Background: Adherence to treatment of latent tuberculous infection (LTBI), an essential component of tuberculosis (TB) elimination, is generally unsatisfactory.
Objectives: To examine the adherence and costs of nurse-managed, semi-directly observed preventive treatment (semi-DOPT) with twice-weekly isoniazid among hard-to-reach Ethiopian immigrants, and to compare the treatment outcomes of onsite vs. regional TB clinic-based physician's follow-up.
Methods: This was a quasi-experimental retrospective cohort analysis of LTBI treatment among Ethiopian immigrants in reception centres in the Zefat subdistrict of Northern Israel, screened and treated for LTBI during 2005-2011. Two physician follow-up appointments were scheduled for each patient.
Results: Of 663 eligible Ethiopian immigrants included in the study, 628 (94.7%) completed treatment.
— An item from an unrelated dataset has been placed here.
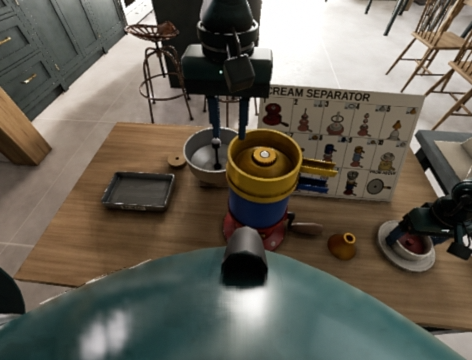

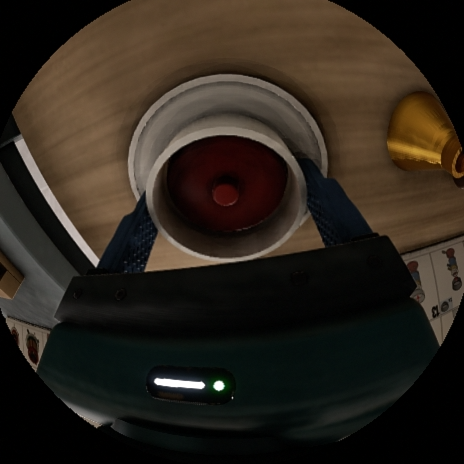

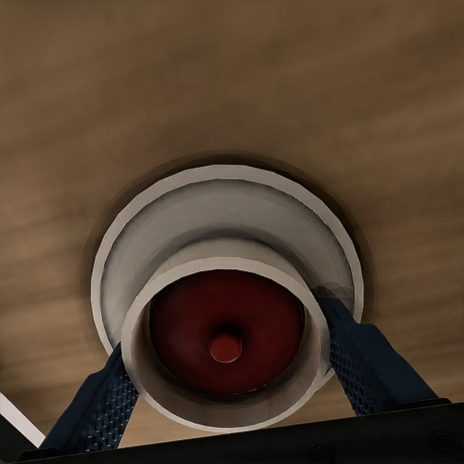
Treatment outcomes were similar among onsite vs. regional TB clinic-based physician follow-up. Non-completion was significantly associated with side effects (P < 0.001). The total costs of treatment were relatively low, but were significantly higher for the TB clinic-based physician follow-up group.
Conclusion: Nurse-managed semi-DOPT for LTBI treatment with reduced physician follow-up among hard-to-reach Ethiopian immigrants was efficient and safe. Providing on-site physician follow-up proved to be cheaper than standard follow-up at the regional TB clinic. Starting LTBI treatment at an early stage after immigration, and providing treatment and convenient transportation free of charge probably also contributed to the high treatment completion rates.